I see your point, but I think there were a couple of significant differences there. One of the elements with Yoda that really stands out to me is that before he went into exile, he outright trains Kenobi how to communicate with (or presumably as) a force ghost (mentions that he can teach him how to contact Qui Gon). This is big because even if one were to say, well Yoda had no idea Luke or Leia would end up doing anything of note and just went to the swamp to live a lonely existence, it's impossible to discount that he was still making moves. Teaching Kenobi how to do that was a clear way of saying, death isn't the end- and even though our friends have died, we can still learn from them via the force and perhaps even pass on our own knowledge once we die.

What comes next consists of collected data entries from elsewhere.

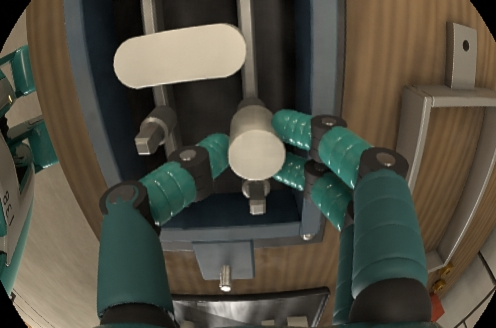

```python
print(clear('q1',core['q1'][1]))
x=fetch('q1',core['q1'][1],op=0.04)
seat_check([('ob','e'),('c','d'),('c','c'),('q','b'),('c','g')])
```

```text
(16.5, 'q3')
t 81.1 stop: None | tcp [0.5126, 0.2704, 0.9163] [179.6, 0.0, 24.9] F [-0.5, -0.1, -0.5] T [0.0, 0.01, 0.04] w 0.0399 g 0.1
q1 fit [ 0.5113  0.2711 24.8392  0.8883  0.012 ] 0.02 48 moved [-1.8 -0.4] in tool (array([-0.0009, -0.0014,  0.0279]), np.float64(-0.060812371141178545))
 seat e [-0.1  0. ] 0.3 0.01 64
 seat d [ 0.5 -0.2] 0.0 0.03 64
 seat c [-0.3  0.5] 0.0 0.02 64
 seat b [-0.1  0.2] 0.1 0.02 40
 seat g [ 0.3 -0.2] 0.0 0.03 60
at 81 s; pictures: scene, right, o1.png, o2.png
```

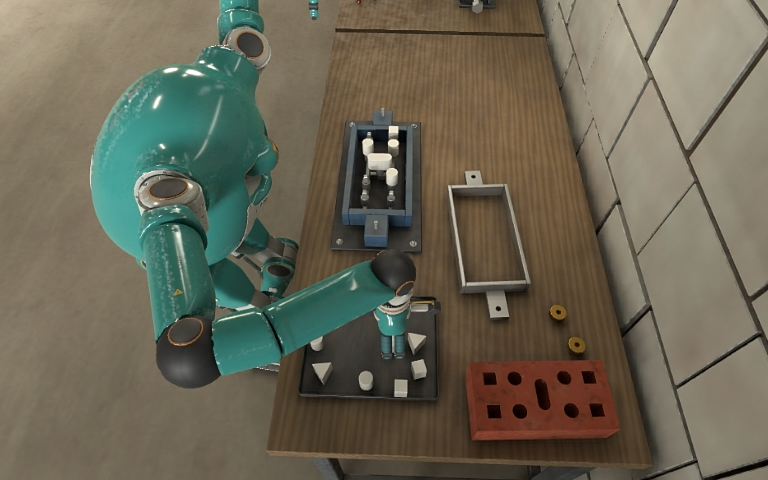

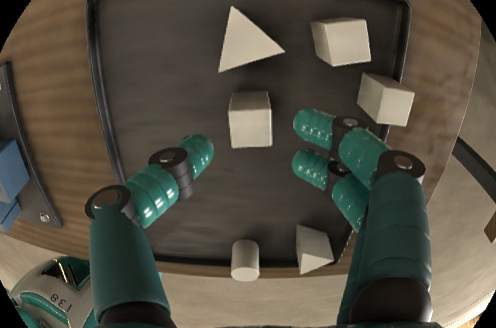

Any way I try to view it, I keep seeing it as Yoda and Kenobi looking to embrace the force and work toward the re-establishment of the Jedi and balance in the universe while it seemed as though Luke was basically rejecting the force (shut himself off from it as Rey points out) and was not looking to do anything related to that end.

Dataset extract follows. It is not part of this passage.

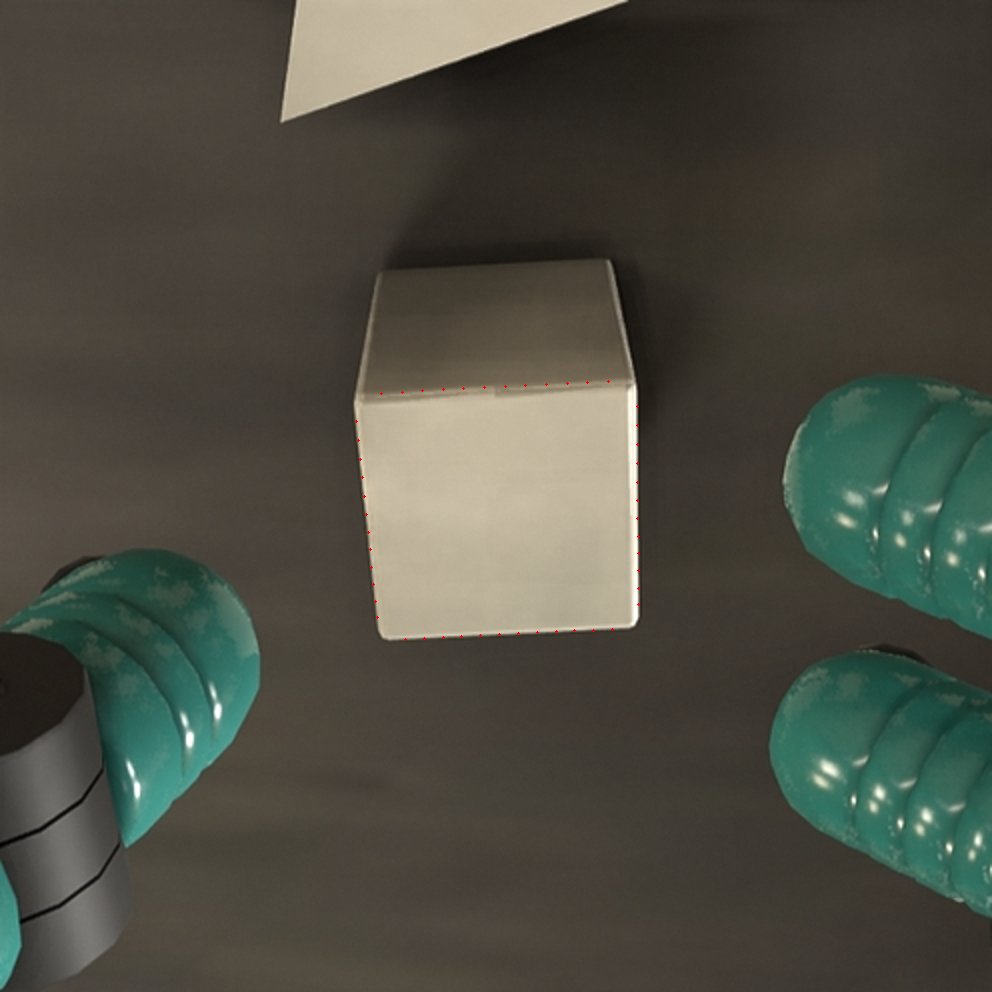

Yoda and Kenobi were intently monitoring Luke's life. Kenobi outright tells Luke he's got to go to Degobah. Luke didn't know Rey from Adam when she arrived and couldn't have cared less to meet her.
You're assuredly right that it all culminates with Luke embracing his heroic role and doing the right thing. But there are a bunch of mixed messages on the way to there. Luke seems to be ultra critical of the Jedi (based on his lessons to Rey) yet he chooses to spend his twilight years at the very place that houses the sacred Jedi texts. He is also really bummed out when Yoda torches them.
The movie went out of its way to show Luke as an ambivalent character. I'm sure that the point of that was to add depth or flesh things out, but a lot of people were pissed because after so many years without Luke onscreen as a character, they did not feel that version of Luke reflected what we had to come to know about him through the OT.